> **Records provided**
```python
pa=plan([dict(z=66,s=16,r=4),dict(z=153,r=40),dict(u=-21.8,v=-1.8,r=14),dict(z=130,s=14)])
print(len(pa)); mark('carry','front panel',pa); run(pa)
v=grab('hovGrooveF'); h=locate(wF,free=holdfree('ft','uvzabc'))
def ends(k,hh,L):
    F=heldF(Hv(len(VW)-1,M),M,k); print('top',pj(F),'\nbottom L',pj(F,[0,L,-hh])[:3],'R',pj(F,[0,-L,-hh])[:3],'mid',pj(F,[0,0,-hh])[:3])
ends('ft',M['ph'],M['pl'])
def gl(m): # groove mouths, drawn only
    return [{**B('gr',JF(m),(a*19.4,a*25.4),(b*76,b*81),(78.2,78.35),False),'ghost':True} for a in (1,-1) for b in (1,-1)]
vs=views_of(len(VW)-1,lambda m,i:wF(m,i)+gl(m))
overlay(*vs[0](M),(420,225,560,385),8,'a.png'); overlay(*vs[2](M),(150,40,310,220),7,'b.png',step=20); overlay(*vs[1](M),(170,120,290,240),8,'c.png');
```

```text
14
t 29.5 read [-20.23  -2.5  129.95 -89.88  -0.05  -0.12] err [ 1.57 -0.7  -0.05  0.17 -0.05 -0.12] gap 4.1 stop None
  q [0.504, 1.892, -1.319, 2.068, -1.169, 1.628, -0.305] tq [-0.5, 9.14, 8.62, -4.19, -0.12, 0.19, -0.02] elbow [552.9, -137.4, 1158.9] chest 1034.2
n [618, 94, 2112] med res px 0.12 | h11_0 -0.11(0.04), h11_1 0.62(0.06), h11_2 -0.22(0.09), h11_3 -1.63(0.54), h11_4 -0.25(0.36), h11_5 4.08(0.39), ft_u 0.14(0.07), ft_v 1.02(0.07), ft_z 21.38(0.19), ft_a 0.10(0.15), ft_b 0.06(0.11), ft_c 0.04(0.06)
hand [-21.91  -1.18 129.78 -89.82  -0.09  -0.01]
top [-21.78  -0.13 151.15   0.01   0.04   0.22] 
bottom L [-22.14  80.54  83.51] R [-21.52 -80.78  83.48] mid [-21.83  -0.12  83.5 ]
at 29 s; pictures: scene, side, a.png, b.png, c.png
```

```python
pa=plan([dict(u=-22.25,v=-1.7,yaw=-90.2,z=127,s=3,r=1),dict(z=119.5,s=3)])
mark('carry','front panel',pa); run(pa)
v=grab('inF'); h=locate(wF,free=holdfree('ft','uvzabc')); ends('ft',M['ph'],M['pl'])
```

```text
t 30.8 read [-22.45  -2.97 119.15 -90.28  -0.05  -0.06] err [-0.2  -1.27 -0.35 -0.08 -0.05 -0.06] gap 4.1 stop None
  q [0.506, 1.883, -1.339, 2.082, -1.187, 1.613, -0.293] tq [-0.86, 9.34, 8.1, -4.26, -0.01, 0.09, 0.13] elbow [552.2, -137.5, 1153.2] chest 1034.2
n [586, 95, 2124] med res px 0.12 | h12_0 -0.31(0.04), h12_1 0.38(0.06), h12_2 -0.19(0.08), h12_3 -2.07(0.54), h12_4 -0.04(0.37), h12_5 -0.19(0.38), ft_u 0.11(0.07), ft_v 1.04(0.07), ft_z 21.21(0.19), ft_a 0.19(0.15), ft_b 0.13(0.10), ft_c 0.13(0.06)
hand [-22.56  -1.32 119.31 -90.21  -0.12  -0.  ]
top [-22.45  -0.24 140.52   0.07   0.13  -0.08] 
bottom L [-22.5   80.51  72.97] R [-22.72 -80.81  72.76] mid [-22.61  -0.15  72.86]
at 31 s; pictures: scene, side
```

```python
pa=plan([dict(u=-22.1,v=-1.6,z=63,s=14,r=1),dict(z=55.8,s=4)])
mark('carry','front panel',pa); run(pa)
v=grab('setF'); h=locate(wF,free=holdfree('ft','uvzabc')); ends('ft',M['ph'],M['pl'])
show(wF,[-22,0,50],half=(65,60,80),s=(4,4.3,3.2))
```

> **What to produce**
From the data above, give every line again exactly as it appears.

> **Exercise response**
```python
pa=plan([dict(z=66,s=16,r=4),dict(z=153,r=40),dict(u=-21.8,v=-1.8,r=14),dict(z=130,s=14)])
print(len(pa)); mark('carry','front panel',pa); run(pa)
v=grab('hovGrooveF'); h=locate(wF,free=holdfree('ft','uvzabc'))
def ends(k,hh,L):
    F=heldF(Hv(len(VW)-1,M),M,k); print('top',pj(F),'\nbottom L',pj(F,[0,L,-hh])[:3],'R',pj(F,[0,-L,-hh])[:3],'mid',pj(F,[0,0,-hh])[:3])
ends('ft',M['ph'],M['pl'])
def gl(m): # groove mouths, drawn only
    return [{**B('gr',JF(m),(a*19.4,a*25.4),(b*76,b*81),(78.2,78.35),False),'ghost':True} for a in (1,-1) for b in (1,-1)]
vs=views_of(len(VW)-1,lambda m,i:wF(m,i)+gl(m))
overlay(*vs[0](M),(420,225,560,385),8,'a.png'); overlay(*vs[2](M),(150,40,310,220),7,'b.png',step=20); overlay(*vs[1](M),(170,120,290,240),8,'c.png');
```

```text
14
t 29.5 read [-20.23  -2.5  129.95 -89.88  -0.05  -0.12] err [ 1.57 -0.7  -0.05  0.17 -0.05 -0.12] gap 4.1 stop None
  q [0.504, 1.892, -1.319, 2.068, -1.169, 1.628, -0.305] tq [-0.5, 9.14, 8.62, -4.19, -0.12, 0.19, -0.02] elbow [552.9, -137.4, 1158.9] chest 1034.2
n [618, 94, 2112] med res px 0.12 | h11_0 -0.11(0.04), h11_1 0.62(0.06), h11_2 -0.22(0.09), h11_3 -1.63(0.54), h11_4 -0.25(0.36), h11_5 4.08(0.39), ft_u 0.14(0.07), ft_v 1.02(0.07), ft_z 21.38(0.19), ft_a 0.10(0.15), ft_b 0.06(0.11), ft_c 0.04(0.06)
hand [-21.91  -1.18 129.78 -89.82  -0.09  -0.01]
top [-21.78  -0.13 151.15   0.01   0.04   0.22] 
bottom L [-22.14  80.54  83.51] R [-21.52 -80.78  83.48] mid [-21.83  -0.12  83.5 ]
at 29 s; pictures: scene, side, a.png, b.png, c.png
```

```python
pa=plan([dict(u=-22.25,v=-1.7,yaw=-90.2,z=127,s=3,r=1),dict(z=119.5,s=3)])
mark('carry','front panel',pa); run(pa)
v=grab('inF'); h=locate(wF,free=holdfree('ft','uvzabc')); ends('ft',M['ph'],M['pl'])
```

```text
t 30.8 read [-22.45  -2.97 119.15 -90.28  -0.05  -0.06] err [-0.2  -1.27 -0.35 -0.08 -0.05 -0.06] gap 4.1 stop None
  q [0.506, 1.883, -1.339, 2.082, -1.187, 1.613, -0.293] tq [-0.86, 9.34, 8.1, -4.26, -0.01, 0.09, 0.13] elbow [552.2, -137.5, 1153.2] chest 1034.2
n [586, 95, 2124] med res px 0.12 | h12_0 -0.31(0.04), h12_1 0.38(0.06), h12_2 -0.19(0.08), h12_3 -2.07(0.54), h12_4 -0.04(0.37), h12_5 -0.19(0.38), ft_u 0.11(0.07), ft_v 1.04(0.07), ft_z 21.21(0.19), ft_a 0.19(0.15), ft_b 0.13(0.10), ft_c 0.13(0.06)
hand [-22.56  -1.32 119.31 -90.21  -0.12  -0.  ]
top [-22.45  -0.24 140.52   0.07   0.13  -0.08] 
bottom L [-22.5   80.51  72.97] R [-22.72 -80.81  72.76] mid [-22.61  -0.15  72.86]
at 31 s; pictures: scene, side
```

```python
pa=plan([dict(u=-22.1,v=-1.6,z=63,s=14,r=1),dict(z=55.8,s=4)])
mark('carry','front panel',pa); run(pa)
v=grab('setF'); h=locate(wF,free=holdfree('ft','uvzabc')); ends('ft',M['ph'],M['pl'])
show(wF,[-22,0,50],half=(65,60,80),s=(4,4.3,3.2))
```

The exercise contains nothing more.